At that time he had a viral load above 1 million copies/mL and a CD4 cell count just below 500 cells/mm3. He initiated antiretroviral therapy with zidovudine (AZT), lamivudine (3TC), and efavirenz just under 3 months after exposure to HIV and within 1 month of confirmed seroconversion, after an acute viral illness.

The man's viral load was suppressed below the limit of detection very quickly, and he experienced only 2 small rebounds in viral load above 10 copies/mL, around 2 years after starting treatment and 140 weeks into his course of therapy. Throughout this period, his CD4 cell count remained stable in the range 900 to 1000 cells/mm3.

In 2004, the patient chose to undergo a treatment interruption, at which time he experienced a small viral rebound (above 10 but below 100 copies/mL) before regaining viral control within 3 months of stopping treatment.
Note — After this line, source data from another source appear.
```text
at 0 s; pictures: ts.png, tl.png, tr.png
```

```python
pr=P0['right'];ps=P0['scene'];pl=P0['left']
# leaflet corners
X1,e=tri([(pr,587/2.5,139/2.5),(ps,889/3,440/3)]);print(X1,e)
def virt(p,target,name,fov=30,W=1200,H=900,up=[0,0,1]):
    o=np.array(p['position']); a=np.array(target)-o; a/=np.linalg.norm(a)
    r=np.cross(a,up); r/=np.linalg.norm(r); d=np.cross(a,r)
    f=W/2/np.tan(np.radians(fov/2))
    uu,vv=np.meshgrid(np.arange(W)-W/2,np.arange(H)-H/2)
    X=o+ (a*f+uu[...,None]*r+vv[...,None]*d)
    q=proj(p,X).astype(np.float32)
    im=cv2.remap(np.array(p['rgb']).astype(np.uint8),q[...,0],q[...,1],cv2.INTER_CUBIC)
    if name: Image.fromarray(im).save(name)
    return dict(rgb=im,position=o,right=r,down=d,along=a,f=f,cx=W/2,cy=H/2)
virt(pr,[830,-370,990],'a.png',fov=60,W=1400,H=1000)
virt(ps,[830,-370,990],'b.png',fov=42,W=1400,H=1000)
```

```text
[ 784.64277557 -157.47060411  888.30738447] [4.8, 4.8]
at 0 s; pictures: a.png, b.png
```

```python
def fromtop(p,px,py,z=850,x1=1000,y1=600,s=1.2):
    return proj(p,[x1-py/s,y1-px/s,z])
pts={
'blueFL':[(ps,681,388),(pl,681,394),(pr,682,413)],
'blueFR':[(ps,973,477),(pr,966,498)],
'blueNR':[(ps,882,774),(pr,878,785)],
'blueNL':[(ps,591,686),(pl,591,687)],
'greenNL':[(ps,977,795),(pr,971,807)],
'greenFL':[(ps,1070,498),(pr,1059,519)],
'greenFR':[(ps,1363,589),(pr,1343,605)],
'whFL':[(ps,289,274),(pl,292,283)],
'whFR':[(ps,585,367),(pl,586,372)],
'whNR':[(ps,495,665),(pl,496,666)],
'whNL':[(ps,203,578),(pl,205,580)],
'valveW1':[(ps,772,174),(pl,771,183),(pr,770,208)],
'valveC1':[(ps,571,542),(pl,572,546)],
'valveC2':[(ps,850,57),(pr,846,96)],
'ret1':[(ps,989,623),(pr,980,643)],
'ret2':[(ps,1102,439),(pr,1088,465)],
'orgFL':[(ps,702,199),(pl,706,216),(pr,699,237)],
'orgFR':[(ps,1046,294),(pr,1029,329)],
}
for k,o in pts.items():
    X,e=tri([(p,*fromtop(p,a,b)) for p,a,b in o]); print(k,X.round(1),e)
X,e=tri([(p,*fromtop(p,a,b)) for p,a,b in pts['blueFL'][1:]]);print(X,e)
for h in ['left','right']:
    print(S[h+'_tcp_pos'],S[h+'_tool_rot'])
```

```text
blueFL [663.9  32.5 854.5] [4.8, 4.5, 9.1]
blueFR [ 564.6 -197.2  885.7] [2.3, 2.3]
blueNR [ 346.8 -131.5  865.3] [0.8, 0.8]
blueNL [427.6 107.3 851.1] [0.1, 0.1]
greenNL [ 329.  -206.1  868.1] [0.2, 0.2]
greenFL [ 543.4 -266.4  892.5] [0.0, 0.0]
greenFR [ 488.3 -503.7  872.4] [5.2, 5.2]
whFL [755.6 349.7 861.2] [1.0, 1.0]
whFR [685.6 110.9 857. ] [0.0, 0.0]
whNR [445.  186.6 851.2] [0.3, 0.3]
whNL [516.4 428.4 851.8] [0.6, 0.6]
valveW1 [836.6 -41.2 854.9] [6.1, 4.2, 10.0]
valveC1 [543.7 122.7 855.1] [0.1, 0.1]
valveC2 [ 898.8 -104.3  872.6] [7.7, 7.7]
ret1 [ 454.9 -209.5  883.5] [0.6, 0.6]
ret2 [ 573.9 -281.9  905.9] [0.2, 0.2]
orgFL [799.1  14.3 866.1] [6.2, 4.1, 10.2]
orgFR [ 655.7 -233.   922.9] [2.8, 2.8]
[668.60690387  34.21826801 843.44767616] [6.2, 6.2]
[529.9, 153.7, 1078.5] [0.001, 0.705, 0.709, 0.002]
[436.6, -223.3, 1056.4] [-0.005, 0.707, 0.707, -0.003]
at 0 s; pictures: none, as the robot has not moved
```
His HIV has remained undetectable ever since, and he shows no evidence of HIV DNA in peripheral blood mononuclear cells (PBMCs) nor any evidence of HIV RNA (indicating viral replication) in cerebrospinal fluid. Use of an ultra-sensitive assay capable of detecting viral load as low as 1 copy/mL failed to detect any HIV RNA. A viral co-culture DNA-PCR test was similarly unable to detect any HIV DNA. Neither HIV RNA nor p24 antigen was detected in gut tissue.

The patient’s immunological and virological characteristics were examined in detail. These were compared to HIV negative patients and 9 so-called "elite controllers" -- people with HIV who maintain a normal CD4 cell count and low viral load without the need for antiretroviral therapy.

In contrast to some other reported cases of HIV control after stopping treatment -- described as remission by some researchers and as a functional cure by others -- the case study reported Tuesday shows evidence of strong and broad CD8 T-cell responses and strong proliferative CD4 T-cell responses.

Analysis of the CCR5 co-receptor showed that the homozygous CCR5 promoter A59029G was present, but no delta-32 deletion -- a characteristic associated with slower HIV disease progression. The HLA-I subtype was A 01, 02 B:44, 52.

ELISPOT showed a strong poly-functional CD8 cell response against both HIV gag and nef epitopes, as well as poly-functional HIV-specific response and a normal distribution of effector memory and central memory T-cells. These were comparable to those seen in elite controllers. The frequency of peripheral T-reg and Th17 cells was similar to those observed in HIV negative individuals and elite controllers.

Nevertheless, HIV could be recovered in the laboratory using a humanized mouse model after transplantation of the patient’s purified CD4 T-cells and anti-CD3/CD28 stimulation. This indicated the presence of HIV capable of replication.

What Is the Value of Case Reports of Functional Cures?

It is likely that other cases of remission or functional cure exist in patient populations all over the world, but it is unclear what proportion of people who start antiretroviral treatment very soon after infection and subsequently stop therapy retain long-term control over viral replication without medication.

Earlier this year, French researchers estimated that as many as 1 in 7 people who start treatment during primary infection might be able to retain control over HIV after stopping treatment. This estimate was based on the results of the French VISCONTI cohort study, which reviewed the outcomes of patients who had begun treatment very soon after primary infection and then stopped at some point.

However, there are no other data from cohort studies to support this estimate, and the French researchers are seeking collaborators in other countries to build a larger international cohort of patients for long-term follow-up.



J van Lunzen J et al. Functional cure after long-term HAART initiated during early HIV infection: a comprehensive case study. 7th International AIDS Society Conference on HIV Pathogenesis, Treatment and Prevention (IAS 2013). Kuala Lumpur, June 30-July 3, 2013. Abstract TUPE246.